Thursday, October 11, 2012

Real-estate lawyer sentenced in Staten Island Supreme Court for ...

STATEN ISLAND, N.Y. -- A real-estate lawyer from Long Island was sentenced Tuesday on Staten Island to a year in jail and must pay a Tottenville woman $75,000 for stealing a down payment from her.

Jarrett Haber, 46, was representing a friend of his who was selling her Bentley Street home for $475,000. Prosecutors said the buyer had placed $75,000 in an escrow account as a down payment.

On July 29, 2010, the date of the closing, the money wasn't there, authorities said.

Haber told investigators the cash was stolen from him, a law enforcement source said. Nevertheless, the source said, "The money came out of the account that he was in control over."

A grand jury indicted Haber in January on grand larceny and stolen-property possession charges.

Three weeks ago, the Hicksville resident pleaded guilty in state Supreme Court, St. George, to third-degree grand larceny, a felony, said a spokesman for District Attorney Daniel Donovan.

In line with the sentence, a judgment of $75,000 was entered against Haber.

"I think it was a very fair plea negotiation and sentence," said Haber's lawyer, Robert DePalma.

While Haber has already served his jail term pending the case's disposition, he's still being held in lieu of $200,000 bail, stemming from an unrelated criminal case in Brooklyn state Supreme Court.
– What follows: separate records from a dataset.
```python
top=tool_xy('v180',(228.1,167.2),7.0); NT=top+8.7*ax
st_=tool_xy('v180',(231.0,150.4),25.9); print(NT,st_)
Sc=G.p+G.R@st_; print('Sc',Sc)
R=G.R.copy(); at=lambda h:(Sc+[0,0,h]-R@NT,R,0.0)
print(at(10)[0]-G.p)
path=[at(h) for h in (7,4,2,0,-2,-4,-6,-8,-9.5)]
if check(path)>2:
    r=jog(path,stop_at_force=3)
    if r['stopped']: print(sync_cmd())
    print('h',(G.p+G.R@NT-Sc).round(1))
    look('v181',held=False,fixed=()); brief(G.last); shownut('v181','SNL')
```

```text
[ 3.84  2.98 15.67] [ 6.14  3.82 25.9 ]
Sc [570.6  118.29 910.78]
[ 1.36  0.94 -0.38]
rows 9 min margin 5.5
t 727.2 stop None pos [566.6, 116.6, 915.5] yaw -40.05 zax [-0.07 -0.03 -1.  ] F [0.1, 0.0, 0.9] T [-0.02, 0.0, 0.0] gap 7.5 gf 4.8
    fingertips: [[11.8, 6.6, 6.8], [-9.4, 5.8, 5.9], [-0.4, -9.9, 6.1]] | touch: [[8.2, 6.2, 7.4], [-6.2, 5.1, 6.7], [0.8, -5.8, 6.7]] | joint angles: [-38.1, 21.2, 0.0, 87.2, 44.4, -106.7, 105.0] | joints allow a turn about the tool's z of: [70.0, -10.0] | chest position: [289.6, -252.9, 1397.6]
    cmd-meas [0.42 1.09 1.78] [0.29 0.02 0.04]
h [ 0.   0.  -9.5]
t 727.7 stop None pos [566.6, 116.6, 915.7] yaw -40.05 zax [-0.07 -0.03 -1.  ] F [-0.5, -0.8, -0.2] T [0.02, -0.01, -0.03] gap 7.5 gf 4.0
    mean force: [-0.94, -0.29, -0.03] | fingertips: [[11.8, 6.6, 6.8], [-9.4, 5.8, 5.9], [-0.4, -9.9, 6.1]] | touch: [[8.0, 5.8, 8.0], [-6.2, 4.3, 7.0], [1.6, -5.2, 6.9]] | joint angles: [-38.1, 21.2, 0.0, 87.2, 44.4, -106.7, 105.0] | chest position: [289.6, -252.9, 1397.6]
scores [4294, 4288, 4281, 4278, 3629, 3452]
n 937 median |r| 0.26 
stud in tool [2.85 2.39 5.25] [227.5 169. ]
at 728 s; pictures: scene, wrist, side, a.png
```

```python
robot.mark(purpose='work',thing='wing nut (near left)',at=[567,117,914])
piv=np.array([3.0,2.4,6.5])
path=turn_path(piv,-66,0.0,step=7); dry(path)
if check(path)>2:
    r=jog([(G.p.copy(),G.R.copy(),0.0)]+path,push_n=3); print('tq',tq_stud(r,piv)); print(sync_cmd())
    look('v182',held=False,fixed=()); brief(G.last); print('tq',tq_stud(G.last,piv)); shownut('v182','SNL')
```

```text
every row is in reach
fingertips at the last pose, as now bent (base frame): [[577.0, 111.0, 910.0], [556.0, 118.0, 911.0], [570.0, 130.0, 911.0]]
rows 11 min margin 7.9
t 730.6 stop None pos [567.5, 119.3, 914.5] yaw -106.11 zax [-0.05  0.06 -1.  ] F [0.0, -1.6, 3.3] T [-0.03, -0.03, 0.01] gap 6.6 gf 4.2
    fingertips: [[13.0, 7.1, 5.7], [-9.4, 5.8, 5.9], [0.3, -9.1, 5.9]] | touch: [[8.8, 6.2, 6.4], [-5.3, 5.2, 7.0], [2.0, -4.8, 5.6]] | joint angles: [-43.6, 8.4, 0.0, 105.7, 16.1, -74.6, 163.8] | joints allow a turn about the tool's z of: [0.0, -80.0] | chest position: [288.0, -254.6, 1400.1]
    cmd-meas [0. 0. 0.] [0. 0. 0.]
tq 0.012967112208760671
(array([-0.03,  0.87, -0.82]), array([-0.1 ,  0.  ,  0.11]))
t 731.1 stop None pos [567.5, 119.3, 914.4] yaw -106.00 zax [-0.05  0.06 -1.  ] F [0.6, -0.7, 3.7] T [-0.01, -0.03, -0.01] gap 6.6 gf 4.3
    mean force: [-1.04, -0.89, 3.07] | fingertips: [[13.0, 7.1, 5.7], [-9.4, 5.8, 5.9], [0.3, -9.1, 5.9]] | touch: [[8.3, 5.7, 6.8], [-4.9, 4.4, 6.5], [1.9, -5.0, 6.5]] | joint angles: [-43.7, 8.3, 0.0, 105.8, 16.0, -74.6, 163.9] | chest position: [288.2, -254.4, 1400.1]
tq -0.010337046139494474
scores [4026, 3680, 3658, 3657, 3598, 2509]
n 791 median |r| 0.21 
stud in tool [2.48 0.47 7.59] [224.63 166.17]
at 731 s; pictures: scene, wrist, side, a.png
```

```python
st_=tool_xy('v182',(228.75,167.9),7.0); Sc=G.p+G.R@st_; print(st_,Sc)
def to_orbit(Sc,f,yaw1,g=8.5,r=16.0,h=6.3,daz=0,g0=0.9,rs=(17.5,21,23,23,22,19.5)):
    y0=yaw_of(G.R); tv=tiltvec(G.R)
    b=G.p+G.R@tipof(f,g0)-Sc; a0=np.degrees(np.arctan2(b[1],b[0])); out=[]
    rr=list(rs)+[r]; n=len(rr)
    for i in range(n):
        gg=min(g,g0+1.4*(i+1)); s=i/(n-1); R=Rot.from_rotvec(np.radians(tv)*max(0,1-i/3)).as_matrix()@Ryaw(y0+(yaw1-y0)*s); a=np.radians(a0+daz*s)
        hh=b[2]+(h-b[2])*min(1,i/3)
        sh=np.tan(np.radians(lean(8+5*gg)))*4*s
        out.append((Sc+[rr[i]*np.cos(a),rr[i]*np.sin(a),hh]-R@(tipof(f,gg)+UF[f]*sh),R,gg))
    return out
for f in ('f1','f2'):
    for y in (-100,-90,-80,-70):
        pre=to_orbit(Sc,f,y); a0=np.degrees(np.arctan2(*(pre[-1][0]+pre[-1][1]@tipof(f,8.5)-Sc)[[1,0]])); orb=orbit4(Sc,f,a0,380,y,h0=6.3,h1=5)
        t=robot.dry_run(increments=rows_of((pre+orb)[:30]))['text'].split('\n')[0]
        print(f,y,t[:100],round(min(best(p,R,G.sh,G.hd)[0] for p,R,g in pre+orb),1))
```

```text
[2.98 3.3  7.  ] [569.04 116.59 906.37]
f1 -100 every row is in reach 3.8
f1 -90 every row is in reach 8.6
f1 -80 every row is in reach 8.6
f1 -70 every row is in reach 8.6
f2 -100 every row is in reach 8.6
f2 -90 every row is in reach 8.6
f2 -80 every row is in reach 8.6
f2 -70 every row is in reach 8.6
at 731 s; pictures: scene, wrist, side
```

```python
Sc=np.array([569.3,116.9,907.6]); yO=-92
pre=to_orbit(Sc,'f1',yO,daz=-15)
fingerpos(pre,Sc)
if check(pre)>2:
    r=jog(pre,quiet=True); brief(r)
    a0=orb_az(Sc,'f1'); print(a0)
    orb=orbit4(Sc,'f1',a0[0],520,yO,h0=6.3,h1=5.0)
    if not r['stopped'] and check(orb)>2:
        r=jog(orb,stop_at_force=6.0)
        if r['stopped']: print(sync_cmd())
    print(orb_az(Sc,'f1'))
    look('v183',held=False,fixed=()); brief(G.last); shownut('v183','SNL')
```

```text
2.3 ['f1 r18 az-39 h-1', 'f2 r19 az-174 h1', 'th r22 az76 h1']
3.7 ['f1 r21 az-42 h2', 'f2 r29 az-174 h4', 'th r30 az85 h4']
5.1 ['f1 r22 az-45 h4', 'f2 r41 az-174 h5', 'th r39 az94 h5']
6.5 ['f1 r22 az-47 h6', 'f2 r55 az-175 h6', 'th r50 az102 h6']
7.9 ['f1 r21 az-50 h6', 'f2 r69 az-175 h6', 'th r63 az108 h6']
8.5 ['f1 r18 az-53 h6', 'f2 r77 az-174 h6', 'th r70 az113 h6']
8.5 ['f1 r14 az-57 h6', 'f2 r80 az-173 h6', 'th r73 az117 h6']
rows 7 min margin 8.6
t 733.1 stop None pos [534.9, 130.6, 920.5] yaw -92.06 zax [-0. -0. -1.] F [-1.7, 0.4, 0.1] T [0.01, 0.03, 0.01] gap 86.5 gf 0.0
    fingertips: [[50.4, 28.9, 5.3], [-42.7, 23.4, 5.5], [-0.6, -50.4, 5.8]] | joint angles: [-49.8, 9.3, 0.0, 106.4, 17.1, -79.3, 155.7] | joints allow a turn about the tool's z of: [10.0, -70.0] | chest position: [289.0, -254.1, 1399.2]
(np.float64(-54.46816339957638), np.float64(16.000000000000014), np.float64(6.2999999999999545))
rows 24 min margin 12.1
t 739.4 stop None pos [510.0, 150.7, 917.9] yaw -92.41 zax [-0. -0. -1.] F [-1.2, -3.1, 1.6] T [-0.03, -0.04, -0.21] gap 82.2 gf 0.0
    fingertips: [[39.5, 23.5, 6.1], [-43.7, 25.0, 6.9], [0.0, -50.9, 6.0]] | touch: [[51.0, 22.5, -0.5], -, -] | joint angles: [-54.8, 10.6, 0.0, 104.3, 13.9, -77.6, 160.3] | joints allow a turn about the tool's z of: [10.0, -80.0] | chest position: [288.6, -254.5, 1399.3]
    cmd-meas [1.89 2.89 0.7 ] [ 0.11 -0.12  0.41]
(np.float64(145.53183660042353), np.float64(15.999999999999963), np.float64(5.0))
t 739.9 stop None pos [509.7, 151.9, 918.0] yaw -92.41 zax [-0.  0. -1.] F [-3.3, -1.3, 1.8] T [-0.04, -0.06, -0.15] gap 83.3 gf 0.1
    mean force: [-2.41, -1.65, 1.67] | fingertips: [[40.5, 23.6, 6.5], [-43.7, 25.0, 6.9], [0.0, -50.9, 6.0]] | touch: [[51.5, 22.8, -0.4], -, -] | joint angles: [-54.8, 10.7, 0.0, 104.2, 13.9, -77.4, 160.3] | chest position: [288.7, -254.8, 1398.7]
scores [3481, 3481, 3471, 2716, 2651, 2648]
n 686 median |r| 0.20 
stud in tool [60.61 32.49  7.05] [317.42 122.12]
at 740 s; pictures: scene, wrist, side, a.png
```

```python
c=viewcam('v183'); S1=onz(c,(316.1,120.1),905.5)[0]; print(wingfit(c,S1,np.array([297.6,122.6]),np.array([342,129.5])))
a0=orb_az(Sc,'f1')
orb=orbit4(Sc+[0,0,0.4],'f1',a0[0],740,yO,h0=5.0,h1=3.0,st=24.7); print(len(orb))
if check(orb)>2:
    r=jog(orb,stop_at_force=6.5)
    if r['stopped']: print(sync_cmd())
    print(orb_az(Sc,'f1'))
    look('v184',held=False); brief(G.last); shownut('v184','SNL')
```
Haber was arrested in February 2010 and accused of running a mortgage fraud scheme alongside Rabbi Victor Koltun of Brooklyn.

The two allegedly took out a $225,000 mortgage on the home of a Brooklyn woman who was living in a nursing home. She got a call in October 2009 demanding payment on the mortgage, prosecutors said. That came as a surprise because she and her husband had owned the home since 1975, and hadn't had a mortgage on it since 1987.

Investigators learned that Haber and Koltun fraudulently used several properties to secure a $225,000 mortgage, which they used to pay down a debt from another real estate scam in Long Island.

Koltun ended up in much deeper trouble in December 2010 -- authorities in Newburgh, Orange County, say he hired two hardened felons to kill a former police officer and his nephew who were trying to extort money from him. That case is pending, according to online state court records.